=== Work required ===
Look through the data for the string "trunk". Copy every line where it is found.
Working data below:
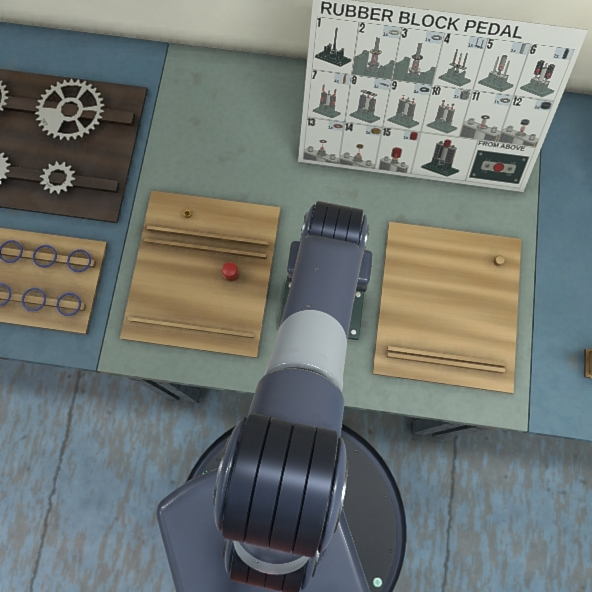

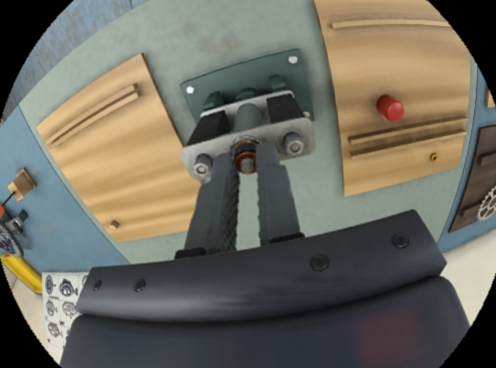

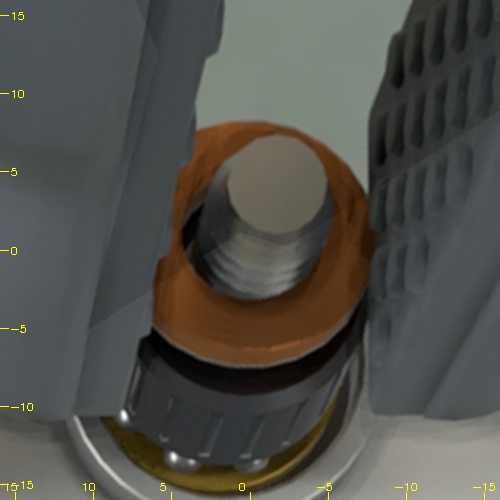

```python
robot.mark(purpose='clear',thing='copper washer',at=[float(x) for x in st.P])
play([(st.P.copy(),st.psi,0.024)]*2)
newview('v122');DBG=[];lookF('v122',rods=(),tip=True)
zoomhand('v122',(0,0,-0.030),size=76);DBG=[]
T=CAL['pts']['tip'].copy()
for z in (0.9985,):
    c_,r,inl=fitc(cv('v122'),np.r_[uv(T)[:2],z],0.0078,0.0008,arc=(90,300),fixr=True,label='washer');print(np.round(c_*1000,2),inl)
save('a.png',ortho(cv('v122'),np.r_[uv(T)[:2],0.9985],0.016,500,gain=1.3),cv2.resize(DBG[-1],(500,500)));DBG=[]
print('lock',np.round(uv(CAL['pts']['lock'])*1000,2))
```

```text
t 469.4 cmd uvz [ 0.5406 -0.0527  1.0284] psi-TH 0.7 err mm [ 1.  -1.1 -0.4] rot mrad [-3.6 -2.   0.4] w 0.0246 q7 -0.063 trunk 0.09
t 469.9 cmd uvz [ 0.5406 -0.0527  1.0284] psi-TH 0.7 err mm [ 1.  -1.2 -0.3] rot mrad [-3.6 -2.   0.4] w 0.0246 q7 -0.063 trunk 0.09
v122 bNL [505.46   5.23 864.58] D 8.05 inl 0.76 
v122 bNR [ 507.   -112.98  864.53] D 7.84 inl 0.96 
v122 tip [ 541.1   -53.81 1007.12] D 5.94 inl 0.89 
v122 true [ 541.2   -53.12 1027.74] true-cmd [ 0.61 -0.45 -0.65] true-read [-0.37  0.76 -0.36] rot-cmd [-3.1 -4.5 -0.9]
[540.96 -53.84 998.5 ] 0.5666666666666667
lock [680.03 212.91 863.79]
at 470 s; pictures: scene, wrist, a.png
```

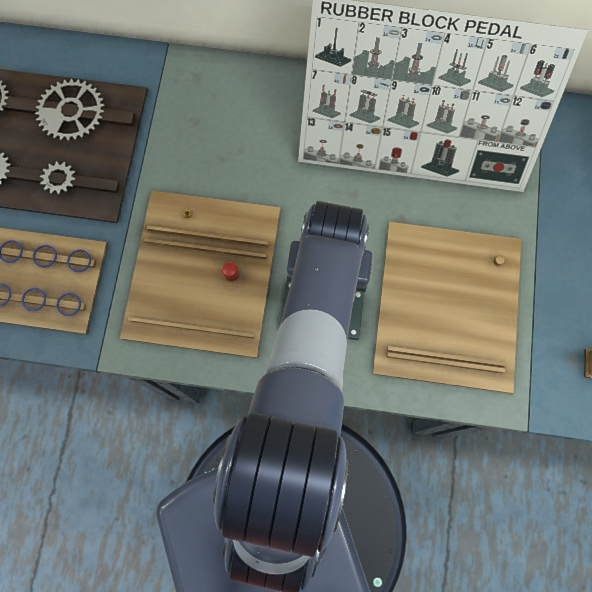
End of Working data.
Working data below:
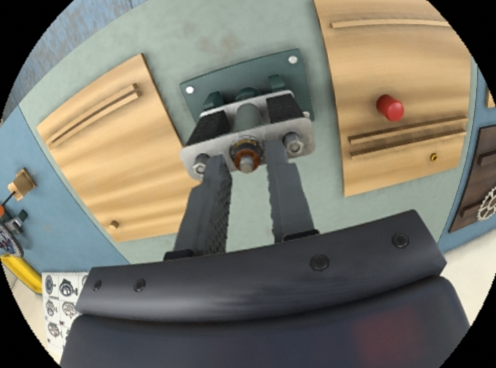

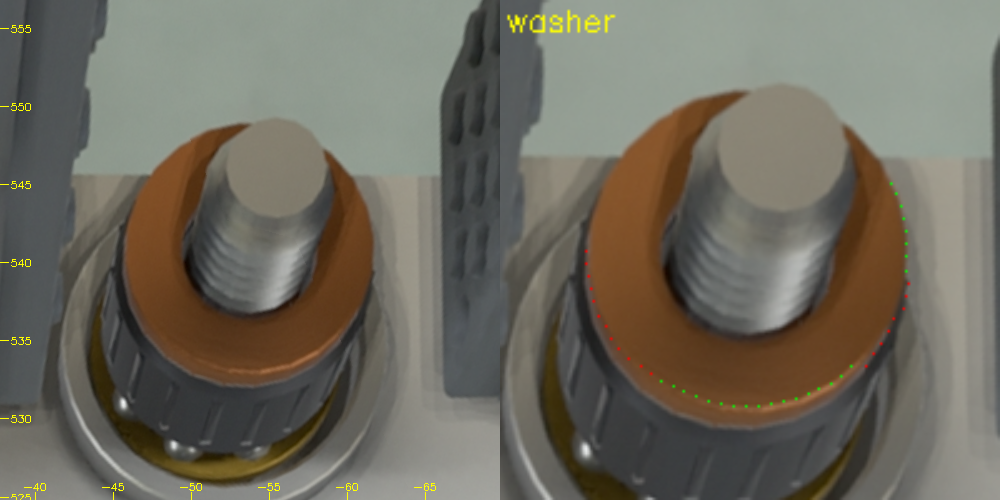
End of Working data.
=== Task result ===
t 469.4 cmd uvz [ 0.5406 -0.0527  1.0284] psi-TH 0.7 err mm [ 1.  -1.1 -0.4] rot mrad [-3.6 -2.   0.4] w 0.0246 q7 -0.063 trunk 0.09
t 469.9 cmd uvz [ 0.5406 -0.0527  1.0284] psi-TH 0.7 err mm [ 1.  -1.2 -0.3] rot mrad [-3.6 -2.   0.4] w 0.0246 q7 -0.063 trunk 0.09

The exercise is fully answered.